In a recent case, the plaintiff was a woman who allegedly slipped and fell in a snowy parking lot owned by the defendant convenience store. She filed suit in the Supreme Court of Niagara County, seeking compensation for her injuries. The defendant filed a motion for summary judgment, arguing that it had no duty to clear the snow and ice upon which the plaintiff fell because there was still a storm in progress at the time of the plaintiff’s fall. The trial court denied the defendant’s motion, and the defendant filed an appeal.

Decision of the Court

The New York Appellate Division, Fourth Department, affirmed the lower court’s denial of the defendant’s summary judgment motion.

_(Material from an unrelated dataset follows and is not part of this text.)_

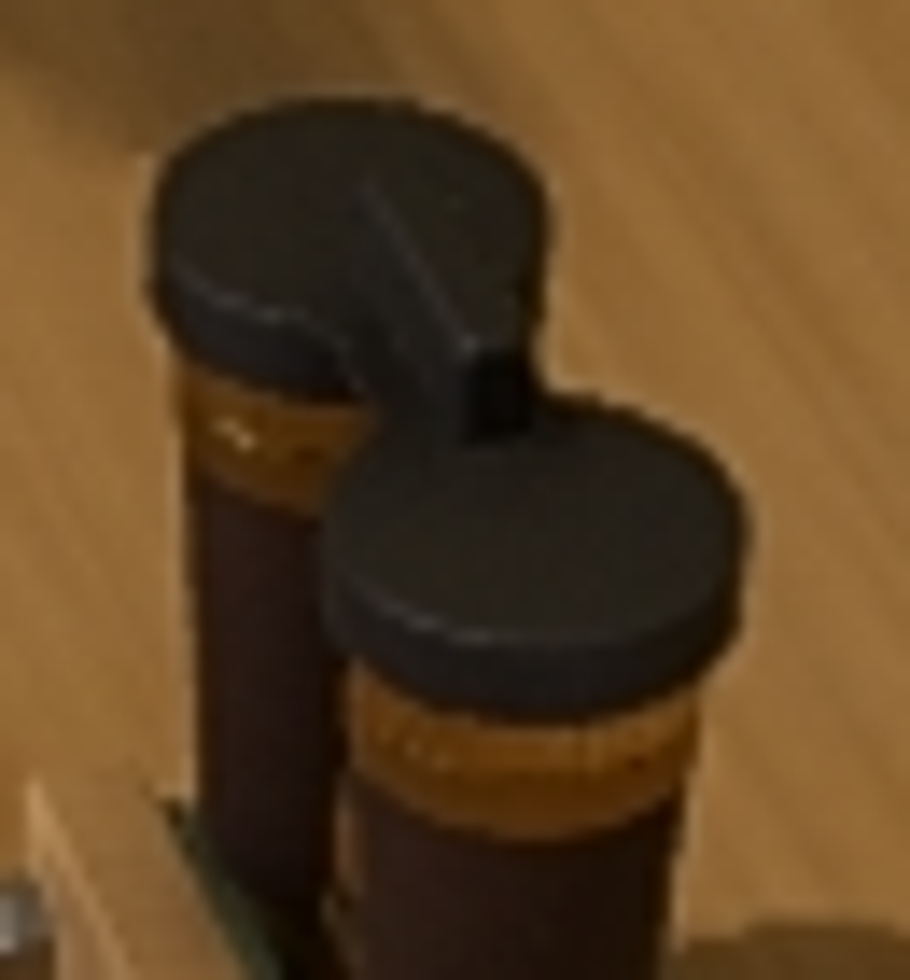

In so holding, the court noted that the defendant relied  primarily upon a meteorologist’s affidavit to the effect that it was still snowing in the town in which the accident occurred at the time of the plaintiff’s fall. In reviewing this affidavit, the appellate division pointed out that the records upon which the defendant’s expert relied were taken from three other towns – not the town in which the plaintiff fell. In opposition to the defendant’s motion for summary judgment, the plaintiff offered a different meteorologist’s report, in which the meteorologist opined that there was no way to state within a reasonable degree of professional certainty whether or not it was snowing at the time in question in the town in which the plaintiff fell.